A friend recently asked me how many blocks of road are in his ward. He wanted to know so that he could measure how many blocks of streets would have an older style of street lighting after X number of blocks receive the new style of street lighting. For this project, I used two datasets from Chicago’s open data portal: street center lines and wards. The output data is not very accurate as there may be some overlap and some uncounted street segments; this is likely due to a shortcoming in my process. I will show you how to find the number of blocks per ward using QGIS (download Quantum GIS, a free program for all OSes).
Here’s how I did it
- Load in the two datasets. Wards and street center lines (zipped shapefiles). They are projected in EPSG:3435.
- Exclude several road classifications in the street center lines by querying only for
"CLASS" > '1' AND "CLASS" < '5'. The data dictionary for the road classifications is at the end. We don’t want the river, sidewalks, expressways, and any ramps to be included in the blocks per ward analysis. - Intersect. In QGIS, select Vector>Geoprocessing Tools>Intersect. The input vector layer is “Transportation” (the name of the street center lines dataset) and the intersect layer is “Wards”. Save the resulting shapefile as “streets intersect wards”. Click OK. This will take a while.
- Add the “streets intersect wards” shapefile to the table of contents.
- You’ll notice some of the issues with the resulting shapefile: missing street segments (see screenshot 1). What should QGIS do if a street is a ward boundary?
- Obtain street length information, part 1. Remove all the columns in the “streets intersect wards” shapefile that have something to do with geometry. These are now outdated and will confuse you when you add a geometry column generated by QGIS.
- Obtain street length information, part 2. With the “streets intersect wards” shapefile selected in the table of contents, select Vector>Geometry Tools>Export/Add geometry columns. Select “streets intersect wards” shapefile as your input layer, leave CRS as “Layer CRS” and save as new shapefile “streets intersect wards geom”.
- Add the “streets intersect wards geom” shapefile to the table of contents.
- You will see a new column at the end of the attribute table called LENGTH. Since the data is projected in EPSG:3435 (Illinois StatePlane NAD83 East Feet), the unit is feet.

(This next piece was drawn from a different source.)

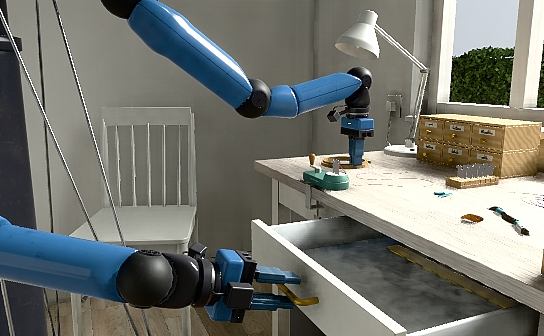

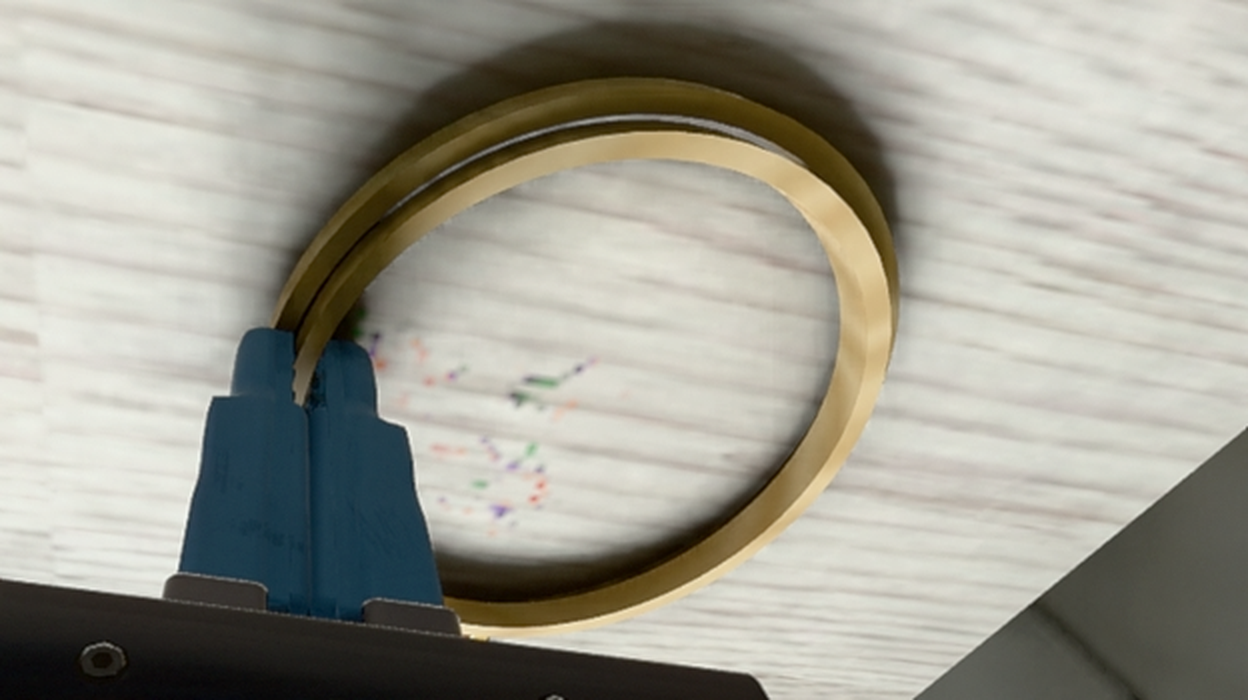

- Simply export “streets intersect wards geom” to a CSV file and open the CSV file in a spreadsheet application. From there you can group the data by Ward number and add the street lengths together. (I thought it would be faster to do this in a database so I imported it into a localhost MySQL database and ran a simple query,
SELECT wardNum, sum(`chistreets_classes234`.`LENGTH`) as sum FROM chistreets_classes234 WHERE ward > 0 group by wardNum. I then exported this to a spreadsheet to convert feet to miles.)
Because of the errors described in step 5, you shouldn’t use this analysis for any application where accuracy is important. There are road lengths missing in the output dataset (table with street lengths summed by ward) and I cannot tell if the inaccuracy is equally distributed.
ward | length (feet) | length (miles) | percentage of total |
|---|---|---|---|
| 1 | 345807.34 | 65.49 | 1.61% |
| 2 | 604081.37 | 114.41 | 2.81% |
| 3 | 471370.83 | 89.27 | 2.19% |
| 4 | 312105.07 | 59.11 | 1.45% |
| 5 | 376239.82 | 71.26 | 1.75% |
| 6 | 519319.58 | 98.36 | 2.41% |
| 7 | 397117.42 | 75.21 | 1.84% |
| 8 | 567918.60 | 107.56 | 2.64% |
| 9 | 569327.91 | 107.83 | 2.64% |
| 10 | 707862.60 | 134.06 | 3.29% |
| 11 | 515253.87 | 97.59 | 2.39% |
| 12 | 324479.13 | 61.45 | 1.51% |
| 13 | 547089.99 | 103.62 | 2.54% |
| 14 | 423481.79 | 80.20 | 1.97% |
| 15 | 344489.48 | 65.24 | 1.60% |
| 16 | 406311.44 | 76.95 | 1.89% |
| 17 | 424330.35 | 80.37 | 1.97% |
| 18 | 641569.81 | 121.51 | 2.98% |
| 19 | 735446.82 | 139.29 | 3.42% |
| 20 | 408400.76 | 77.35 | 1.90% |
| 21 | 589133.47 | 111.58 | 2.74% |
| 22 | 256745.36 | 48.63 | 1.19% |
| 23 | 641993.49 | 121.59 | 2.98% |
| 24 | 466948.11 | 88.44 | 2.17% |
| 25 | 361496.49 | 68.47 | 1.68% |
| 26 | 317806.79 | 60.19 | 1.48% |
| 27 | 547926.69 | 103.77 | 2.55% |
| 28 | 474052.26 | 89.78 | 2.20% |
| 29 | 363815.99 | 68.90 | 1.69% |
| 30 | 333088.81 | 63.09 | 1.55% |
| 31 | 347433.71 | 65.80 | 1.61% |
| 32 | 463078.13 | 87.70 | 2.15% |
| 33 | 265877.43 | 50.36 | 1.24% |
| 34 | 634497.64 | 120.17 | 2.95% |
| 35 | 306321.07 | 58.02 | 1.42% |
| 36 | 580915.90 | 110.02 | 2.70% |
| 37 | 350384.22 | 66.36 | 1.63% |
| 38 | 483220.50 | 91.52 | 2.24% |
| 39 | 430503.69 | 81.53 | 2.00% |
| 40 | 328572.83 | 62.23 | 1.53% |
| 41 | 812461.39 | 153.88 | 3.77% |
| 42 | 294048.02 | 55.69 | 1.37% |
| 43 | 233469.28 | 44.22 | 1.08% |
| 44 | 201064.67 | 38.08 | 0.93% |
| 45 | 598401.70 | 113.33 | 2.78% |
| 46 | 150713.42 | 28.54 | 0.70% |
| 47 | 372284.88 | 70.51 | 1.73% |
| 48 | 154459.21 | 29.25 | 0.72% |
| 49 | 179128.45 | 33.93 | 0.83% |
| 50 | 344845.36 | 65.31 | 1.60% |
| total | 21526692.94 | 4,077.03 | 100.00% |
Wards 19 (south side) and 41 (Norwood Park, including O’Hare airport) have the highest portion of street length in the city.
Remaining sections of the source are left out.